Long before Angelo Pizzo penned the scripts for two of America's most iconic sports movies, he and his father would make the one-block walk from their home to Indiana's football stadium.
The strolls home usually seemed to take a bit longer because even then, in 1955, losses were the norm. Eventually, the man who introduced the world to such motivational flicks as ''Hoosiers'' and ''Rudy'' accepted the reality Indiana's program may be permanently stuck in mediocrity — or worse.
Pizzo found himself in good company in these parts.

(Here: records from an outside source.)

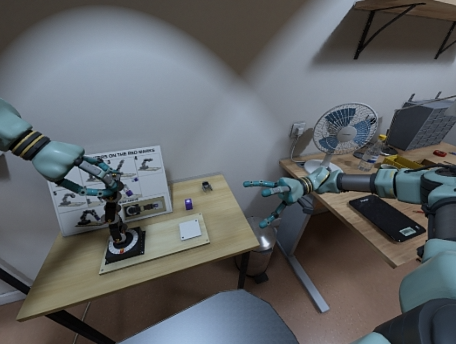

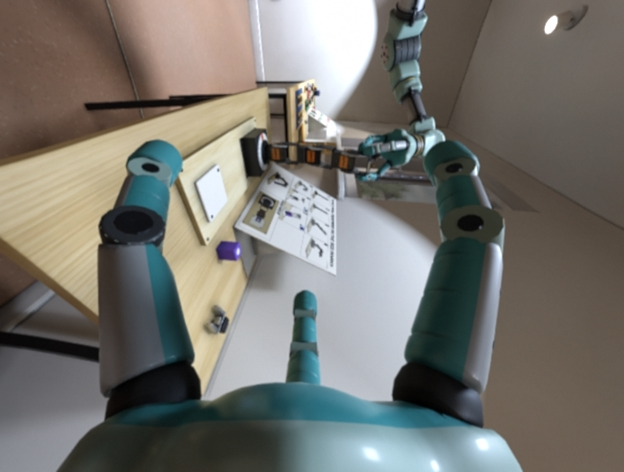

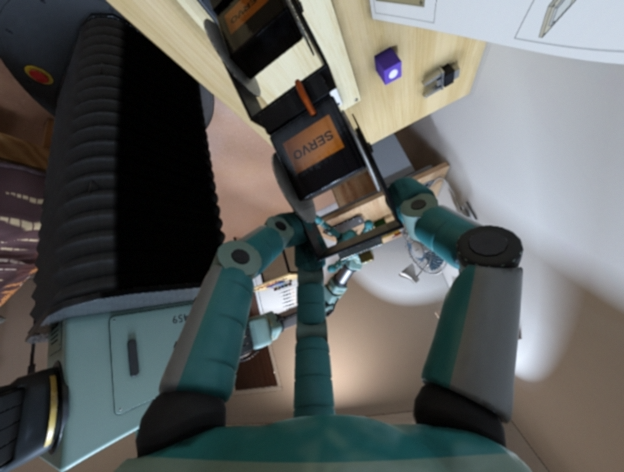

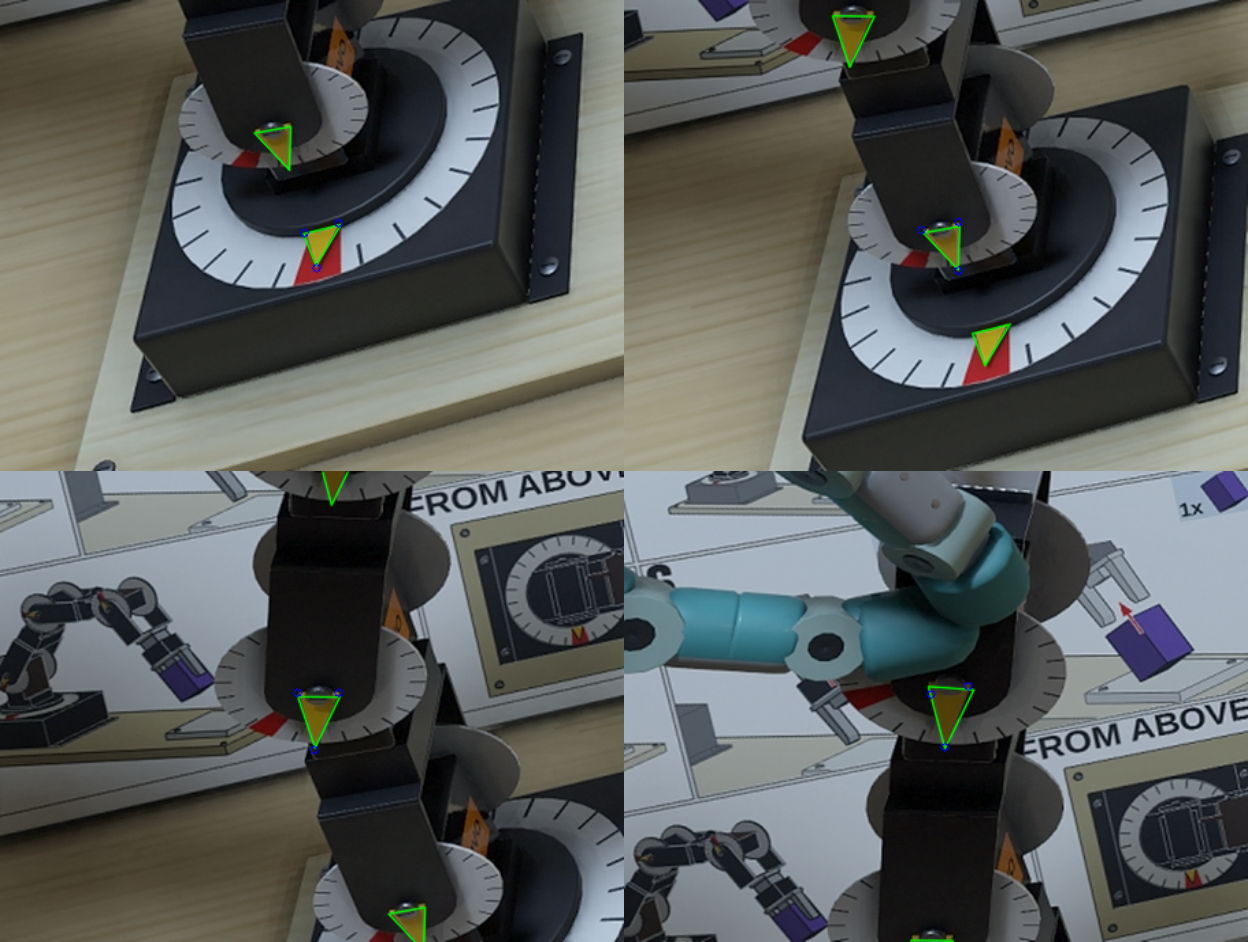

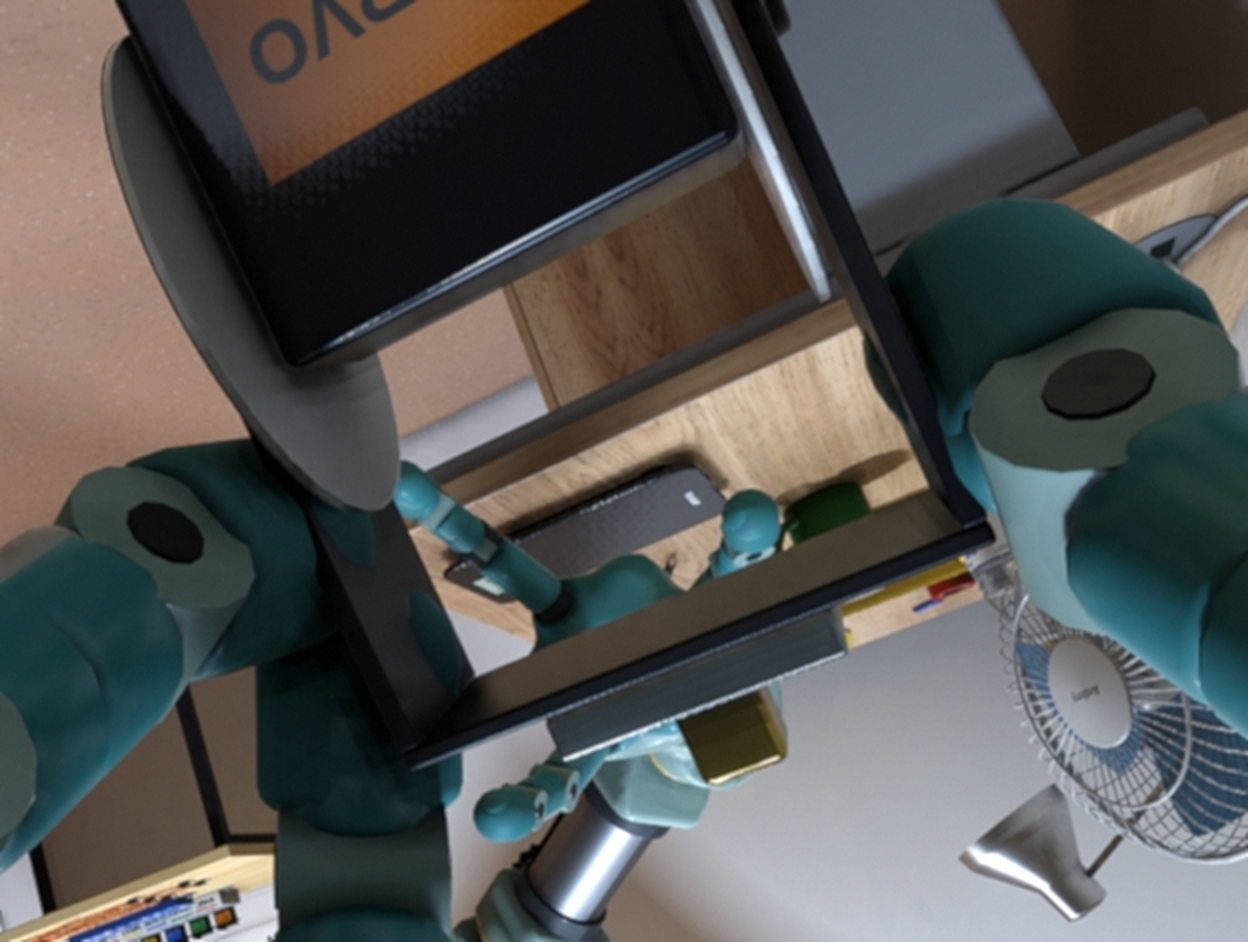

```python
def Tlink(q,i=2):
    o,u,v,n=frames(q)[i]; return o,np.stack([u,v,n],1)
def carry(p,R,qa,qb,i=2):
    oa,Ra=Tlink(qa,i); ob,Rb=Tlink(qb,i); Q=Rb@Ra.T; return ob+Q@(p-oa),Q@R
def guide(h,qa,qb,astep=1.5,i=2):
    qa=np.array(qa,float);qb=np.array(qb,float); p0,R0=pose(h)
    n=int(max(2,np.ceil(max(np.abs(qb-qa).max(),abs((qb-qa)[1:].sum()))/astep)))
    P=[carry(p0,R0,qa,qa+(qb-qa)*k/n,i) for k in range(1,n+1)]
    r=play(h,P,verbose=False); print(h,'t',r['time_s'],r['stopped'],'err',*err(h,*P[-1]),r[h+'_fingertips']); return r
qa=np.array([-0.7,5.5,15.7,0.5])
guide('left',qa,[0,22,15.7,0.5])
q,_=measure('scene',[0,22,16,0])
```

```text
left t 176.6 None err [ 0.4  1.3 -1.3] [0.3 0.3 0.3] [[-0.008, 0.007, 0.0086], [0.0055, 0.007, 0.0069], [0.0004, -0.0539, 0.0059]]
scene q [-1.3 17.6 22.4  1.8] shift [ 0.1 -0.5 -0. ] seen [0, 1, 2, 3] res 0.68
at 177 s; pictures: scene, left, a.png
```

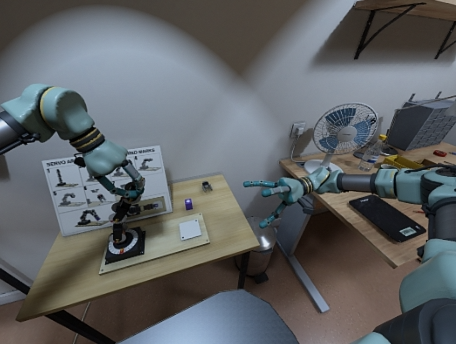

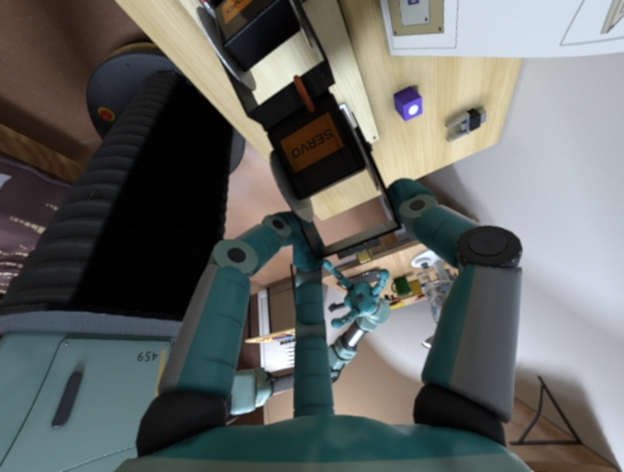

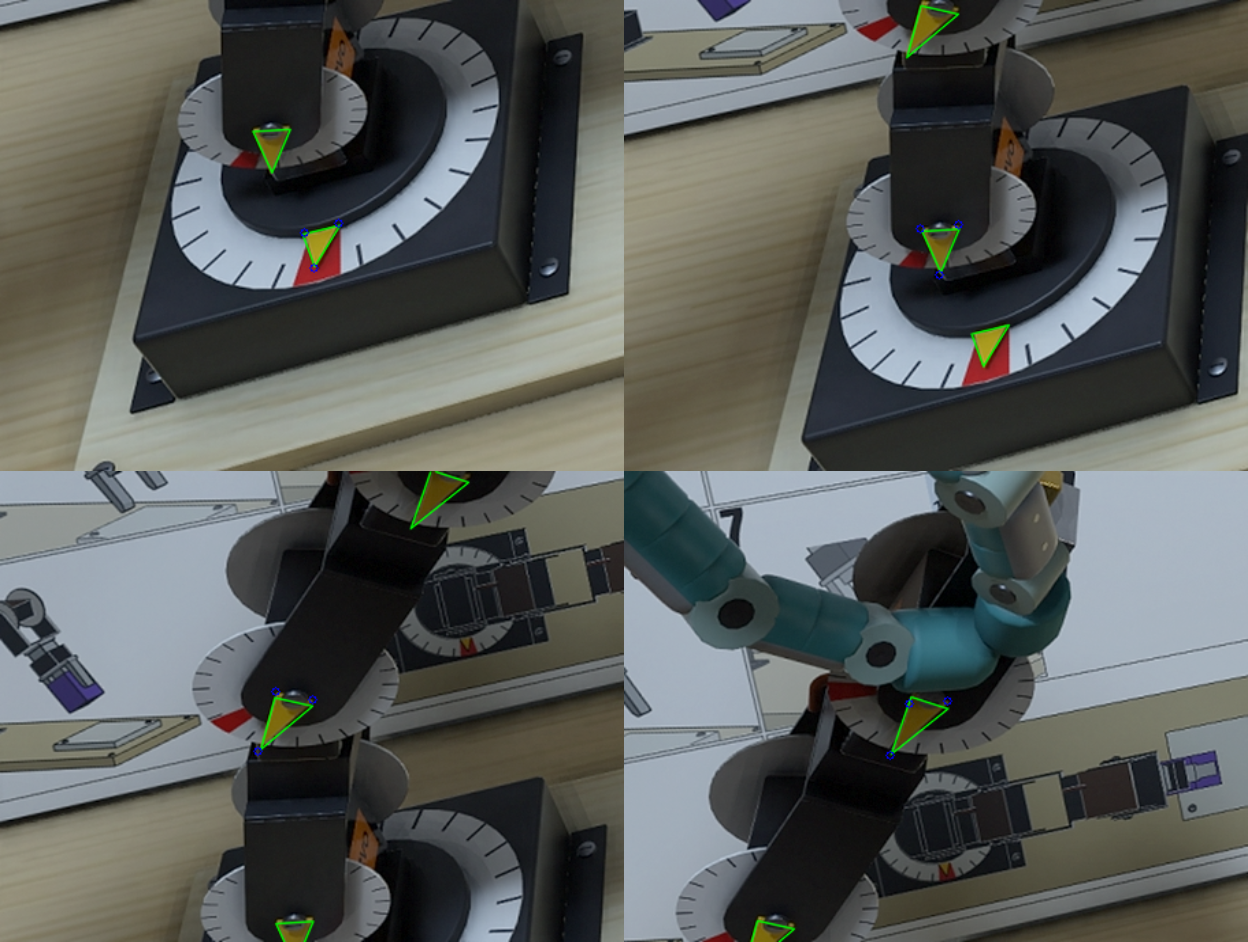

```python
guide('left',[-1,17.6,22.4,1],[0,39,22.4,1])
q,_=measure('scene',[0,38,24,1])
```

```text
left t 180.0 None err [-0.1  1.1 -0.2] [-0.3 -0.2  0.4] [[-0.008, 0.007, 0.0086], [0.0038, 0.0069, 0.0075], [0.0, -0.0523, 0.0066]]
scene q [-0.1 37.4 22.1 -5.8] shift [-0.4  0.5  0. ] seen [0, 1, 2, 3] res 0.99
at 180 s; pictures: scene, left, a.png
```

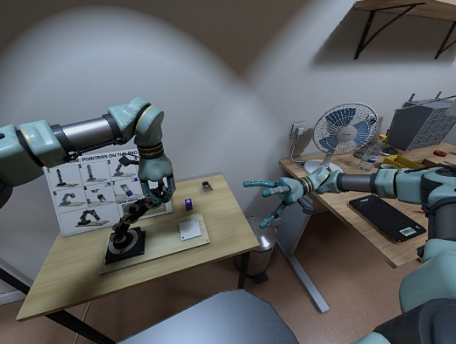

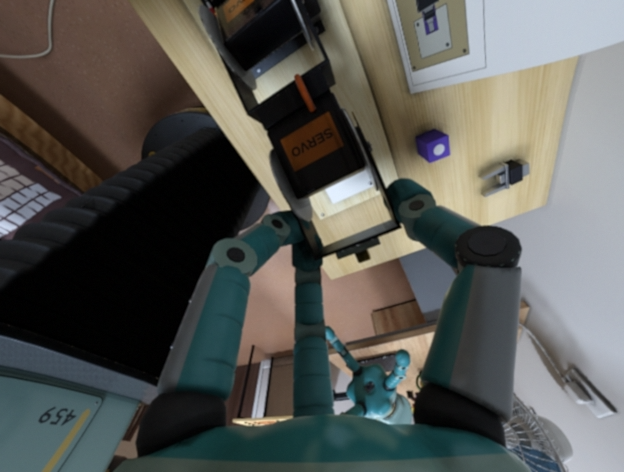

Seventy-one years later, he — like so many other long-suffering Indiana fans — has a new perspective. Suddenly, the Bloomington native is bursting with excitement, enthusiasm, even a sense of disbelief as the Hoosiers have gone 26-2 over the past two seasons and he's now heading to Miami to watch his beloved alma mater try to pull off a ''Hoosiers''-like ending by beating the 10th-ranked Hurricanes on their home field for the program's first national championship.
''One of my first memories, talk about being in my DNA, was we always lost,'' Pizzo told The Associated Press this week. ''That's kind of like, except for a couple blips along the way — certainly the (1968) Rose Bowl team, I was in school there and the boys Jade Butcher, John Isenbarger, Harry Gonso were all good friends of mine — so that was a great adventure. I thought we'd turned the corner and then it went back down. It returned to what was normal and we went back to losing.''
Storybook turnaround
Curt Cignetti promised to change Indiana's image from the moment he took the job five days after the end of the 2023 season. The no-nonsense 62-year-old coach neither minced words nor wasted them when asked at his first news conference why people should believe he'd end all this losing.
''I win. Google me,'' he famously boasted that day.